Пани Гошекова резала в это время на столе черствую булку для кнедликов.
Пепик всегда хвалился своим приятелям, какая у него молодая, красивая и веселая мать. Но сегодня вид у нее был невеселый. На лбу пролегла глубокая вертикальная морщина, которая придавала лицу выражение озабоченности, веселые голубые, как незабудки, глаза смотрели твердо и серьезно.
— Ушел, — тихо ответила она, не глядя на Пепика.
— Как — ушел? В мастерскую?
— Нет. Пошел в город.
Пепик мгновенно очутился в своей обычной рабочей одежде и решительным движением затянул пояс. Пани Гошекова поставила перед ним на стол пеструю чашку дымящегося кофе. Но Пепик даже не прикоснулся к ней. Он сунул ломоть хлеба в карман, нахлобучил синий берет на кудрявую, лохматую голову и кинулся к дверям. Сомнений не было. Великое дело, о котором мечтал Пепик, конечно, уже начиналось на улицах Праги, и Пепик Гошек должен был своими глазами все видеть. Но не успел он коснуться ручки двери, как мать остановила его:
— Никуда ты не пойдешь. Отец запретил!
И Пепик увидел в голубых глазах матери нечто странное, необыкновенное — нежность, а вместе и строгость. И это заставило Пепика невольно опустить глаза.
— Но я же… только в мастерскую! Разобрать самокат, про который говорил папа…
Ух и добрая же она, мама!
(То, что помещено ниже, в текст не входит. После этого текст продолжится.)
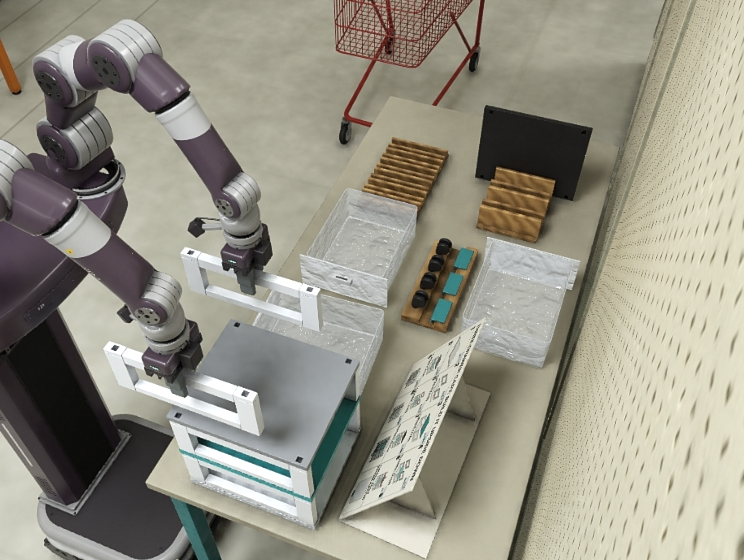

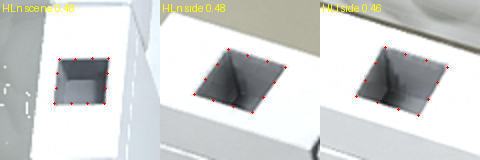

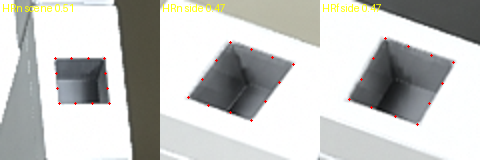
Поверила и отпустила.
Взволнованный Пепик тут же выскочил во двор и прислушался, не слышно ли каких-нибудь необыкновенных звуков. Тишина. Слышен только отдаленный, такой будничный звон трамвая, да где-то в речном порту два-три раза прогудел паровоз — должно быть, маневрирует с товарными вагонами. Все как обычно. А это значит — самое важное, то, чего Пепик так жадно ждет, еще не началось. Это значит, что война еще не кончена, что Прага еще в руках гитлеровцев…
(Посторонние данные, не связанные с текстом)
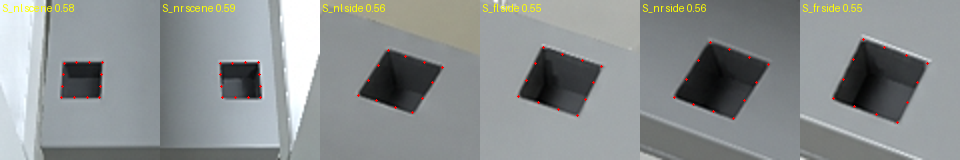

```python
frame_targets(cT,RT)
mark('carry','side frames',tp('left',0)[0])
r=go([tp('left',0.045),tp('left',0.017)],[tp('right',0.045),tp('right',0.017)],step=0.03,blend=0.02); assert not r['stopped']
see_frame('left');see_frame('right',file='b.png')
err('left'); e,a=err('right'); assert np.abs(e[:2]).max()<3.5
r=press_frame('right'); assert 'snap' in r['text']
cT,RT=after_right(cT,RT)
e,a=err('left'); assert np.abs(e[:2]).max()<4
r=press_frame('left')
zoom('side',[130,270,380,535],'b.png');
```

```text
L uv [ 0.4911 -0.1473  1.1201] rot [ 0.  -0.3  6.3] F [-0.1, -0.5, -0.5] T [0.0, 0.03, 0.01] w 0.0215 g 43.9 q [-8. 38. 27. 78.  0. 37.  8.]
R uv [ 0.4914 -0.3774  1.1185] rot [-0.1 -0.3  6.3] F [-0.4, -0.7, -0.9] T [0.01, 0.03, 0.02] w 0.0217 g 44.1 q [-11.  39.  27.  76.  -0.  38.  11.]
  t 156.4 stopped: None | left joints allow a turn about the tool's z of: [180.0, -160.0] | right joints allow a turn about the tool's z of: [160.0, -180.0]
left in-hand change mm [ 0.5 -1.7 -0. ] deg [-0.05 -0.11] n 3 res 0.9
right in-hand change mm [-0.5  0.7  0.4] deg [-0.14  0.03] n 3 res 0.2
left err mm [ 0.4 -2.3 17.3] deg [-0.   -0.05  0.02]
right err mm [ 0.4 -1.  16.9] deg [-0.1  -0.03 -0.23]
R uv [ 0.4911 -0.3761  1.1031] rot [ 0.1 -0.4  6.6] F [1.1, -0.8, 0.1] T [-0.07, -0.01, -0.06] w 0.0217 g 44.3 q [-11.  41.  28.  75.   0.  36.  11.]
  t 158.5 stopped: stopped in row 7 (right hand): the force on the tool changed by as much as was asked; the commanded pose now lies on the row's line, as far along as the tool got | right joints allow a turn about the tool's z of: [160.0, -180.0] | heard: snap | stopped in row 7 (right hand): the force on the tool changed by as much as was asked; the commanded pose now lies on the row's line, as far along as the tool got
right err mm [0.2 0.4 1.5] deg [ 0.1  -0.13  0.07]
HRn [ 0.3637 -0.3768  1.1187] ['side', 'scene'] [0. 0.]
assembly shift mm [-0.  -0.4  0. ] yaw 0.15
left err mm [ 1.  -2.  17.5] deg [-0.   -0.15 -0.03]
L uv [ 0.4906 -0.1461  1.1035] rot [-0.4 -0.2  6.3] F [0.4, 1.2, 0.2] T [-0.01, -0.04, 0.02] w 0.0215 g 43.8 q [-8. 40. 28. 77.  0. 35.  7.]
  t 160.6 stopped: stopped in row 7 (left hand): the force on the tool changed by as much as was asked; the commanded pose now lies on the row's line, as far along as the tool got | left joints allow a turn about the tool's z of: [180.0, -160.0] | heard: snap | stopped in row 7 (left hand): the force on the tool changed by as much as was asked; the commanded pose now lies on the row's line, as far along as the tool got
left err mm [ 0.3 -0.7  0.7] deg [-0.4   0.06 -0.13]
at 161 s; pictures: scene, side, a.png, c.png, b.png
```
Пепику Гошеку всего лишь пятнадцать с половиной лет, однако на его глазах совершались и навсегда остались в памяти великие и грозные события, которые вошли в чешскую историю. До сих пор он не может забыть сентябрьскую ночь тридцать восьмого года, ночь мобилизации. Отец тогда отбежал от радиоприемника, поцеловал мать и девятилетнего Пепика и помчался с товарищами к вокзалу. Он хотел с первым же поездом выехать в свой полк. А потом унылым дождливым вечером он вернулся мрачный, рассерженный, швырнул чемоданчик в угол и закричал полным отчаяния голосом: «Продали республику! Сброд господский!» И эти слова навсегда запечатлелись в памяти маленького Пепика.
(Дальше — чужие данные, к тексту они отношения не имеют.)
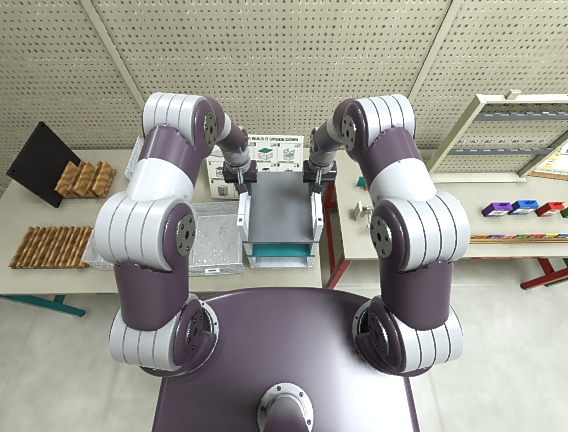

Не может он забыть и 15 марта, эту отвратительную дождливую среду. По Тройскому мосту в тот день в Прагу въезжали гитлеровские солдаты. Чешские матери стояли на улицах, плакали слезами горечи и обиды и проклинали захватчиков. За шесть лет, прошедших с тех пор, в юной душе Пепика накопились страх, протест и ненависть. Все дрожит в нем от гнева и ярости, когда по улице проходит военный оркестр и раздается визгливая, дребезжащая музыка. У Пепика невольно сжимаются кулаки — стоит ему только увидеть наглых парней из гитлерюгенда.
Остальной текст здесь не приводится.